Олег Ермаков - Заброшенный сад. Сорок девять эпизодов одной весны
Жаль, что у меня нет с собой «Весны священной», подумал я и тут же с улыбкой оглянулся на окно, за которым набирался сил каждый день, каждый час старый сад — в пении проводов, посвисте птиц и задумчивом гудении печной трубы.
АпрельДом плывет в утреннем весеннем тумане, в апрельских обнаженных полях, и всюду поют жаворонки. Пришествие весны. Ясно, почему язычники священнодействовали в это время. И сама весна — космическое священнодействие. Таяние снегов, обнажение земли, первые зеленые ростки, желтые цветы, устремленные к своей цели караваны гусей, небольшие компании аистов, одинокие цапли, полчища скворцов. Пение земли, ее запахи, теплое веяние…
Как плоска и тягостна была бы жизнь без чувства священного.
Опыт реальностиУ Августина Аврелия: лучше смерть, чем жизнь, полная соблазнов и т. д.

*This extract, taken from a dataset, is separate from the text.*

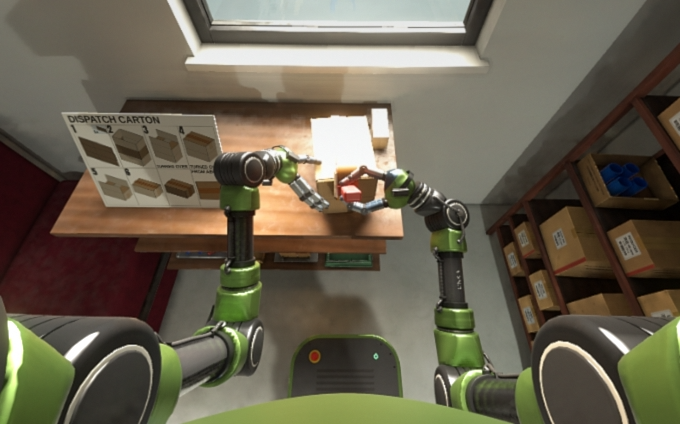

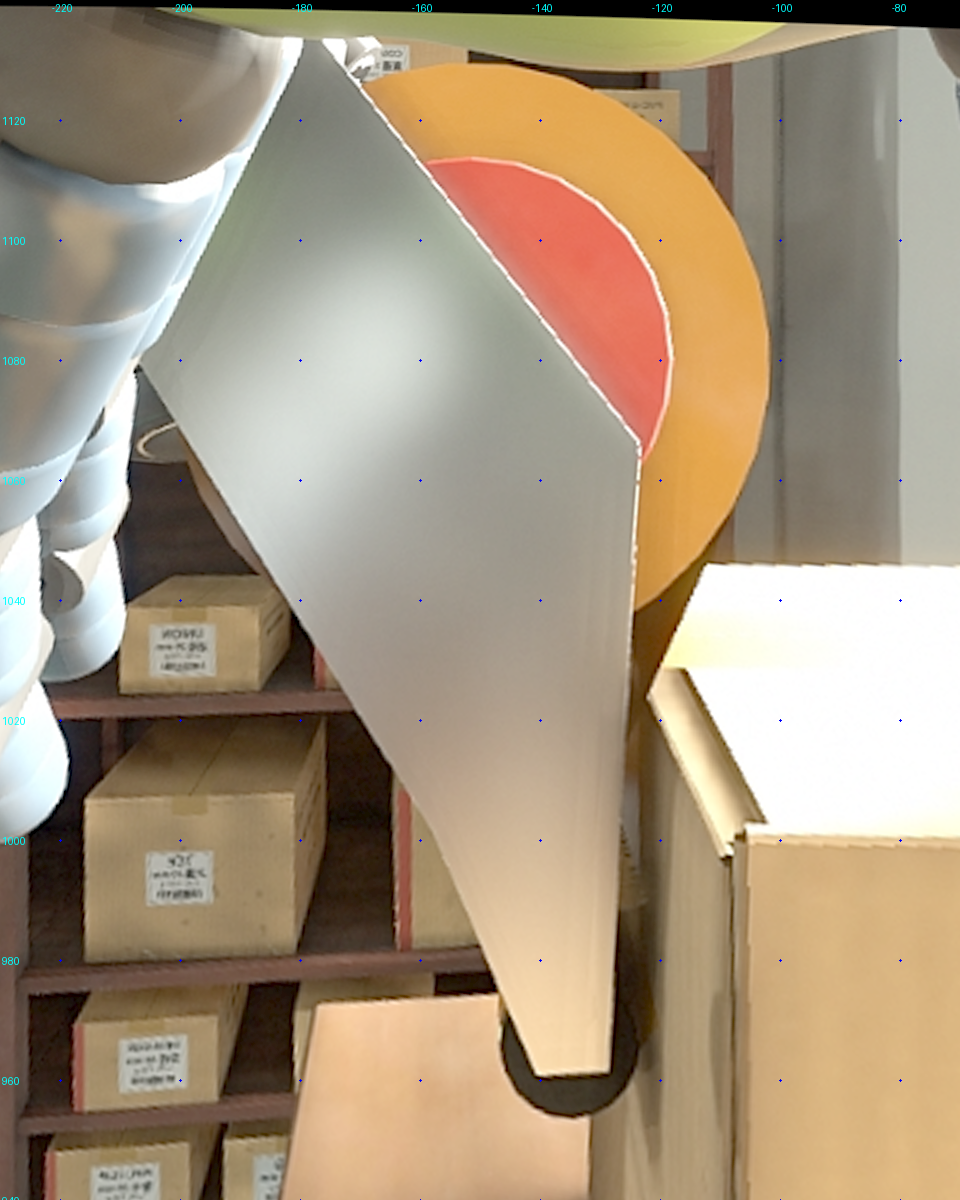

Умер юношей его внебрачный сын, и он радуется, ибо умер юноша после крещения все-таки. Его «Исповедь» — история борений с плотью, с миром. Плоть, мир — гнездилище болезней, греховных помыслов; плоть, мир смертны, мимолетны; здесь остается уже шаг до буддизма.
Но, с другой стороны, великолепие сотворенного мира свидетельствует о мощи и мудрости Творца.
Второй взгляд ближе.
И — неожиданная интуиция: Божественное можно уловить в силки между воображаемым ничто и ошеломительным разнообразием мира.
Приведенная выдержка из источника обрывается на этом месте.